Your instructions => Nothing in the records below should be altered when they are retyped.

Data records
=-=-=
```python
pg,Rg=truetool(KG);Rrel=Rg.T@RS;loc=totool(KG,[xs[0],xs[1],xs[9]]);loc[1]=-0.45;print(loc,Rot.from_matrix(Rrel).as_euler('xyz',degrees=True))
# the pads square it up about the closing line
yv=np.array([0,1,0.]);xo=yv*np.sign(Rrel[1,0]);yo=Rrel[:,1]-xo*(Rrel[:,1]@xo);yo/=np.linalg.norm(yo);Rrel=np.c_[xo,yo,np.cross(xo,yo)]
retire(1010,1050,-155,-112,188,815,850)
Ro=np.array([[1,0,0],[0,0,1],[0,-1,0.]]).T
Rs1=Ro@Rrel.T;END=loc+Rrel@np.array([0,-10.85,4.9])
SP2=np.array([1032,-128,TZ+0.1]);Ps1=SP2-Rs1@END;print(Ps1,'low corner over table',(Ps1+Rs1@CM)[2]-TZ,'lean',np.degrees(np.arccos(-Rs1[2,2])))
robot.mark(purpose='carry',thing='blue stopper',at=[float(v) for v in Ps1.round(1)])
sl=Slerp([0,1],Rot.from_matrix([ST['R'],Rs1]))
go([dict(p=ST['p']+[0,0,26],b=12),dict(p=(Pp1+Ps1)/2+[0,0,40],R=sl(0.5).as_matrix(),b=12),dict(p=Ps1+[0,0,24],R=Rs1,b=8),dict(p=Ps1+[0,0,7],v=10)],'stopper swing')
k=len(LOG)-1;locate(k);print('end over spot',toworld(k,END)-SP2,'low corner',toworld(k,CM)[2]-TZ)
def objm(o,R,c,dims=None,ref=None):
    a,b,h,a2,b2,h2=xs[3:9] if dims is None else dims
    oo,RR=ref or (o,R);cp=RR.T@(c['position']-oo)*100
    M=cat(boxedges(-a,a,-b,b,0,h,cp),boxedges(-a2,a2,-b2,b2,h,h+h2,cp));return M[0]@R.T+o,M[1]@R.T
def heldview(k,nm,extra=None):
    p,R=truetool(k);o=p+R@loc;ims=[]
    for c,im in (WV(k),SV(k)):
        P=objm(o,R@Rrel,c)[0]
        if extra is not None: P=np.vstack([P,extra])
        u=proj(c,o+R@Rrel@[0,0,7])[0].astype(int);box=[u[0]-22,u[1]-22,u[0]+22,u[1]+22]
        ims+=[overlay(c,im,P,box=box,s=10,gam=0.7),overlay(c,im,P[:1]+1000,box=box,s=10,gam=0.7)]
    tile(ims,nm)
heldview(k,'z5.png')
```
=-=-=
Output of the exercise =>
```python
pg,Rg=truetool(KG);Rrel=Rg.T@RS;loc=totool(KG,[xs[0],xs[1],xs[9]]);loc[1]=-0.45;print(loc,Rot.from_matrix(Rrel).as_euler('xyz',degrees=True))
# the pads square it up about the closing line
yv=np.array([0,1,0.]);xo=yv*np.sign(Rrel[1,0]);yo=Rrel[:,1]-xo*(Rrel[:,1]@xo);yo/=np.linalg.norm(yo);Rrel=np.c_[xo,yo,np.cross(xo,yo)]
retire(1010,1050,-155,-112,188,815,850)
Ro=np.array([[1,0,0],[0,0,1],[0,-1,0.]]).T
Rs1=Ro@Rrel.T;END=loc+Rrel@np.array([0,-10.85,4.9])
SP2=np.array([1032,-128,TZ+0.1]);Ps1=SP2-Rs1@END;print(Ps1,'low corner over table',(Ps1+Rs1@CM)[2]-TZ,'lean',np.degrees(np.arccos(-Rs1[2,2])))
robot.mark(purpose='carry',thing='blue stopper',at=[float(v) for v in Ps1.round(1)])
sl=Slerp([0,1],Rot.from_matrix([ST['R'],Rs1]))
go([dict(p=ST['p']+[0,0,26],b=12),dict(p=(Pp1+Ps1)/2+[0,0,40],R=sl(0.5).as_matrix(),b=12),dict(p=Ps1+[0,0,24],R=Rs1,b=8),dict(p=Ps1+[0,0,7],v=10)],'stopper swing')
k=len(LOG)-1;locate(k);print('end over spot',toworld(k,END)-SP2,'low corner',toworld(k,CM)[2]-TZ)
def objm(o,R,c,dims=None,ref=None):
    a,b,h,a2,b2,h2=xs[3:9] if dims is None else dims
    oo,RR=ref or (o,R);cp=RR.T@(c['position']-oo)*100
    M=cat(boxedges(-a,a,-b,b,0,h,cp),boxedges(-a2,a2,-b2,b2,h,h+h2,cp));return M[0]@R.T+o,M[1]@R.T
def heldview(k,nm,extra=None):
    p,R=truetool(k);o=p+R@loc;ims=[]
    for c,im in (WV(k),SV(k)):
        P=objm(o,R@Rrel,c)[0]
        if extra is not None: P=np.vstack([P,extra])
        u=proj(c,o+R@Rrel@[0,0,7])[0].astype(int);box=[u[0]-22,u[1]-22,u[0]+22,u[1]+22]
        ims+=[overlay(c,im,P,box=box,s=10,gam=0.7),overlay(c,im,P[:1]+1000,box=box,s=10,gam=0.7)]
    tile(ims,nm)
heldview(k,'z5.png')
```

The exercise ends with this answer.